Als es am Freitag zur erlösenden Pause gongt, springe ich erleichtert auf. Em, die in Englisch neben mir sitzt braucht etwas länger, da sie dem letzen Herz noch einen Schlenker verpasst. Dann seufzt sie.
"Kannst du es fassen? Wir treffen uns."
"Zuerst konnte ich es nicht glauben, aber nachdem du es ungefähr hundert Mal wiederholt hast, denke ich, dass es wahr sein könnte." Em knufft mich in die Seite.

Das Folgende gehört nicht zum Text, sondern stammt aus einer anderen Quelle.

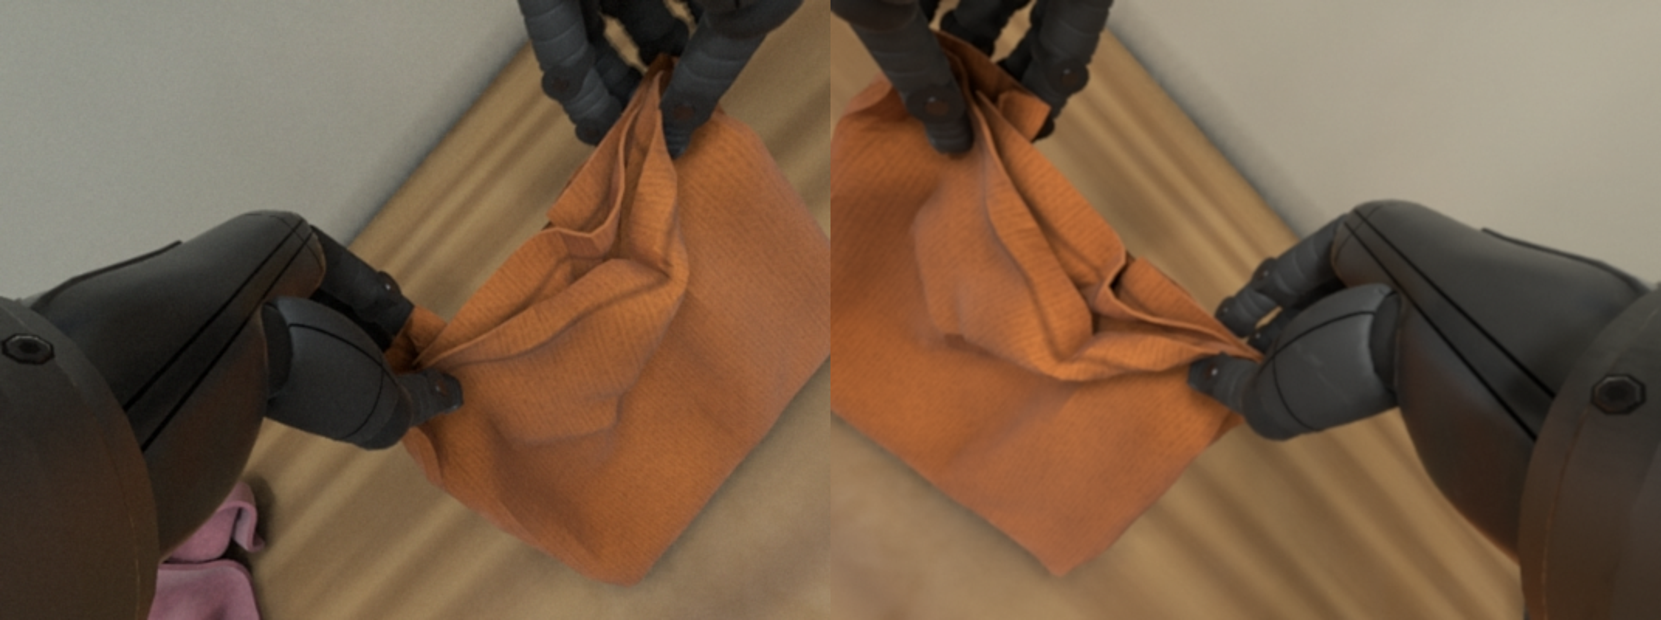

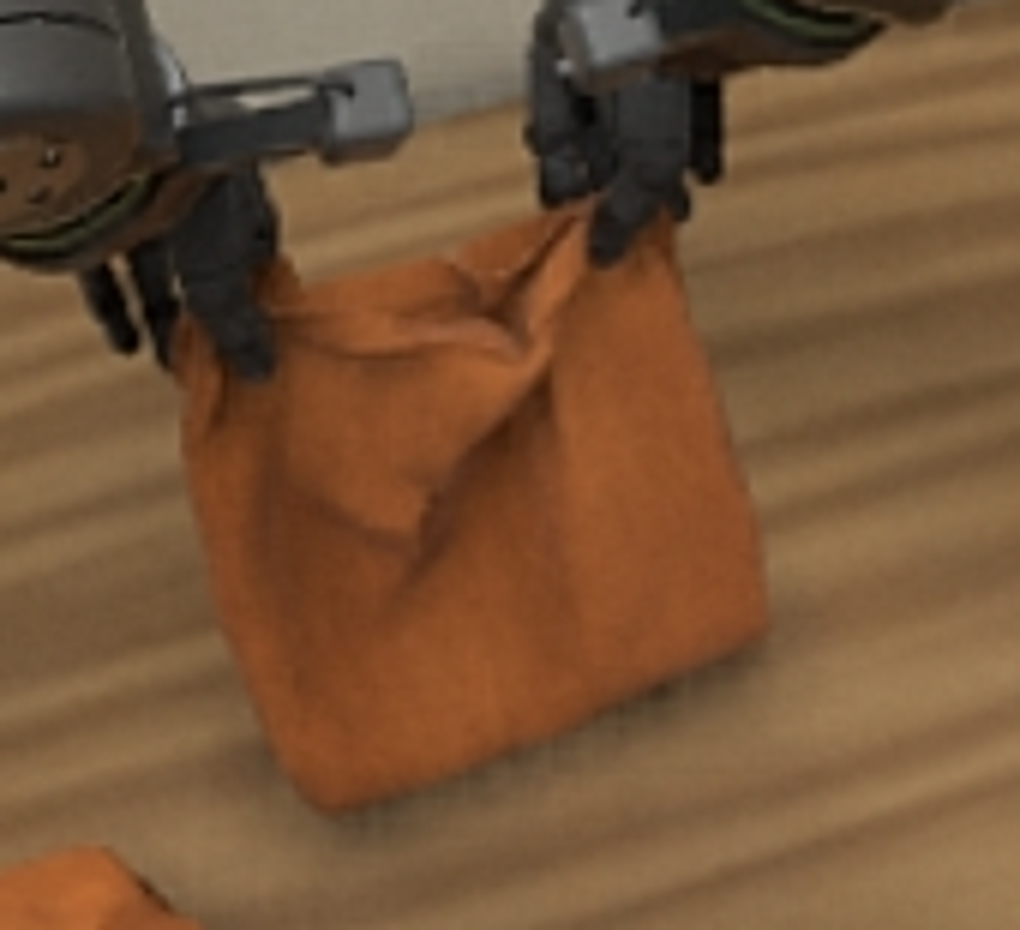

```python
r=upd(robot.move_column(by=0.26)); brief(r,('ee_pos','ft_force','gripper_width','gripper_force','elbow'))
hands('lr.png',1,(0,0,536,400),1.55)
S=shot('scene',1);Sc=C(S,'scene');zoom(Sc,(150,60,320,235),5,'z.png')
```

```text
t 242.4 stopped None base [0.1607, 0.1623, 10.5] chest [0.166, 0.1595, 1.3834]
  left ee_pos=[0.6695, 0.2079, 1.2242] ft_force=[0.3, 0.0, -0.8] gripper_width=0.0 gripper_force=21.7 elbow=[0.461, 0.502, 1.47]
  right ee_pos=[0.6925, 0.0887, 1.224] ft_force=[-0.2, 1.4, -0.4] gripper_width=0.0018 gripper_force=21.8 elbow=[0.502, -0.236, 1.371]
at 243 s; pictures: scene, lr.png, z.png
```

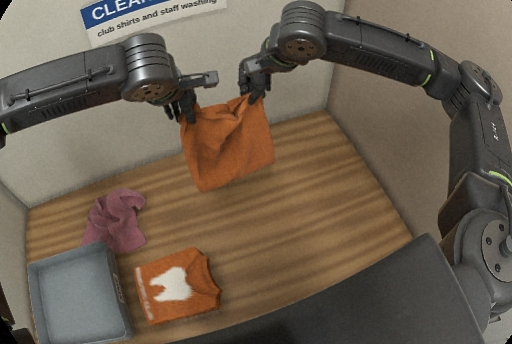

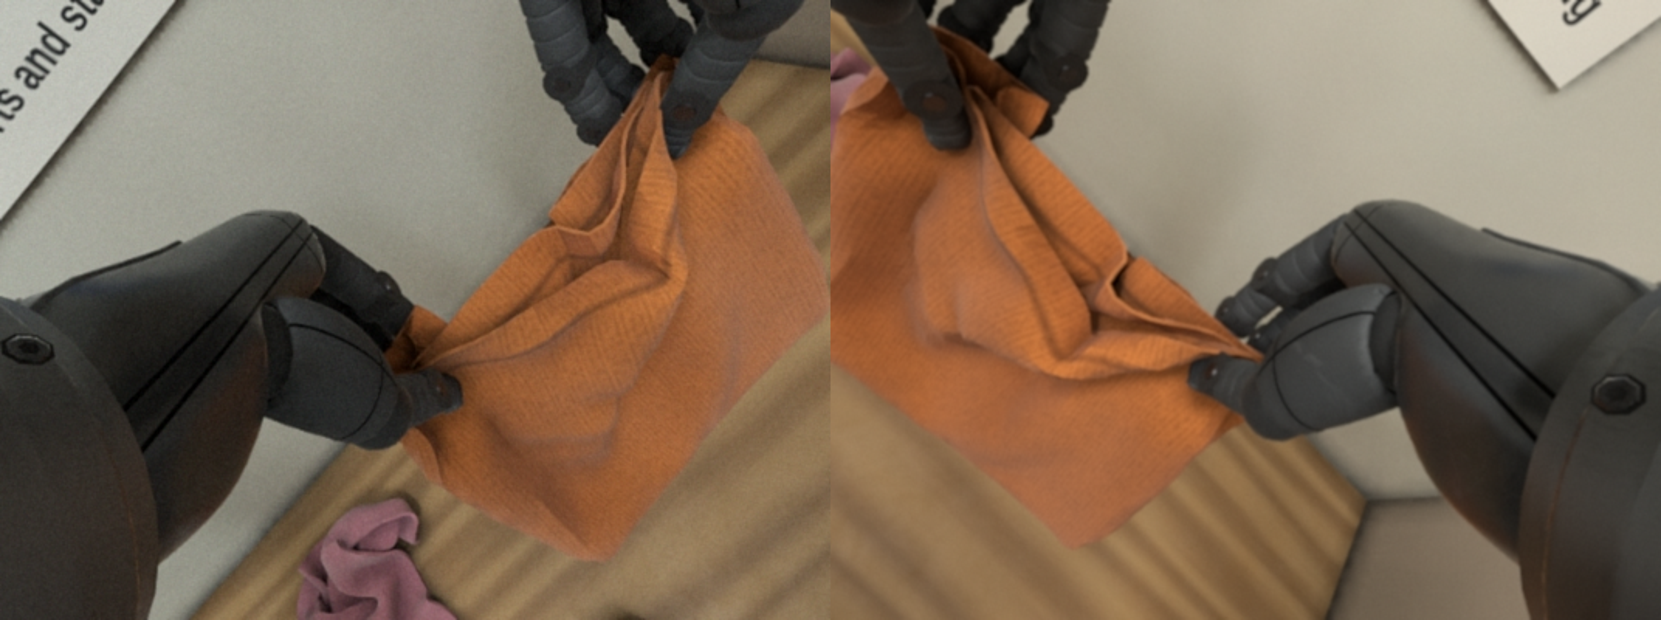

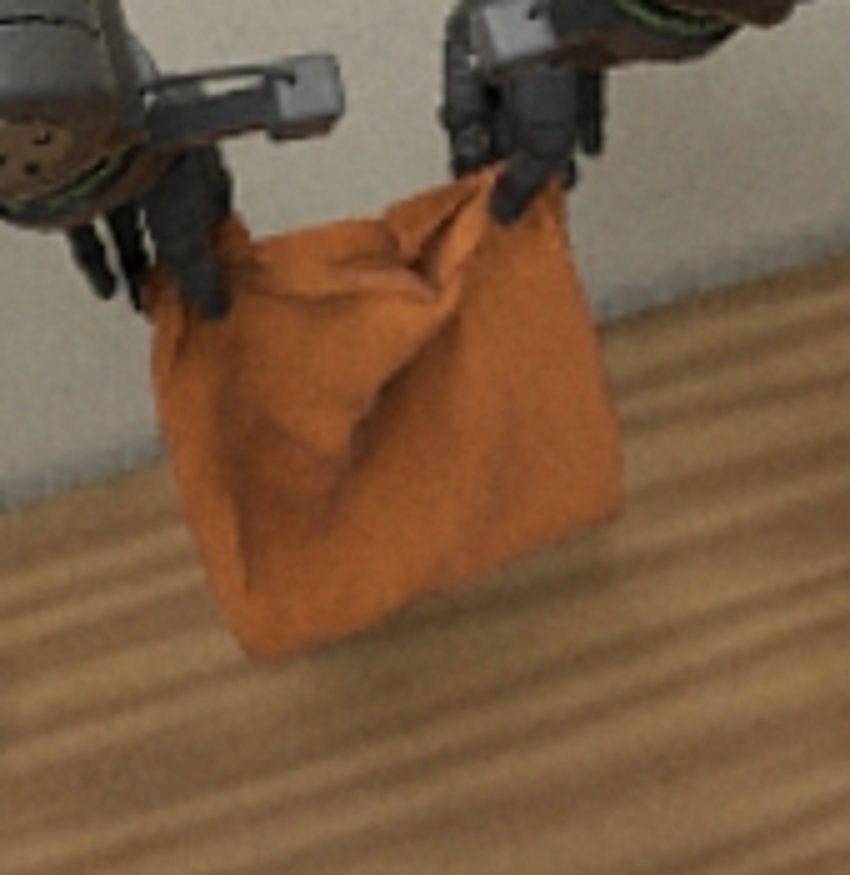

"Sei nicht so blöd." Sie schließt ihr Heft, in dem sich ausschließlich rosane Herzchen befinden und keine einzige Englischvokabel. Ich weiß nicht, wann ich das letzte Mal Herzchen in ein Heft gemalt habe. Vermutlich nie, weil ich nie wirklich verliebt war. In der achten Klasse hatte ich eine 'Beziehung' mit einem aus der neunten. Er hieß Tylor und war eigentlich echt nett. Ein Footballer zwar, aber echt nett. Und so war auch unsere Beziehung. Nett, mehr nicht. Nach drei Monaten habe ich Schluss gemacht. Ausgerechnet an dem Datum, an dem wir zusammen gekommen sind. Tylor wollte mich zum Essen ausführen und ich knallte ihm vor den Latz, dass ich nicht mehr will. Das mit dem kleinen Jubiläum habe ich erst später mit mitgekriegt und natürlich habe ich mich furchtbar geschämt, dass ich das vergessen habe. Tylor hat danach nie wieder ein Wort mit mir gewechselt und das war meine einzige Beziehung bis jetzt. Wenn man es denn Beziehung nennen will. Wenn mich jemand fragt, sage ich immer, ich hatte noch nie einen Freund.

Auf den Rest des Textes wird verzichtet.